Do LLMs Act Like Rational Agents? Measuring Belief Coherence in Probabilistic Decision Making
This addresses the problem of ensuring reliable and interpretable decision-making by LLMs in high-stakes applications like medical diagnosis, though it is incremental in evaluating existing models rather than proposing new methods.
The paper investigates whether large language models (LLMs) act as rational agents with coherent beliefs and stable preferences in probabilistic decision-making, particularly in medical diagnostic domains, by testing them against falsifiable conditions for Bayesian utility maximization.

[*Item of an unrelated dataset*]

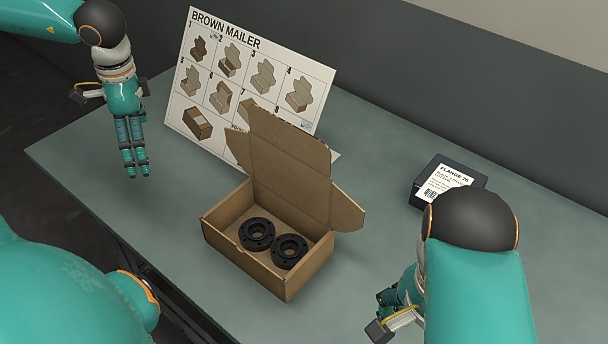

Large language models (LLMs) are increasingly deployed as agents in high-stakes domains where optimal actions depend on both uncertainty about the world and consideration of utilities of different outcomes, yet their decision logic remains difficult to interpret. We study whether LLMs are rational utility maximizers with coherent beliefs and stable preferences. We consider behaviors of models for diagnosis challenge problems. The results provide insights about the relationship of LLM inferences to ideal Bayesian utility maximization for elicited probabilities and observed actions. Our approach provides falsifiable conditions under which the reported probabilities \emph{cannot} correspond to the true beliefs of any rational agent. We apply this methodology to multiple medical diagnostic domains with evaluations across several LLMs. We discuss implications of the results and directions forward for uses of LLMs in guiding high-stakes decisions.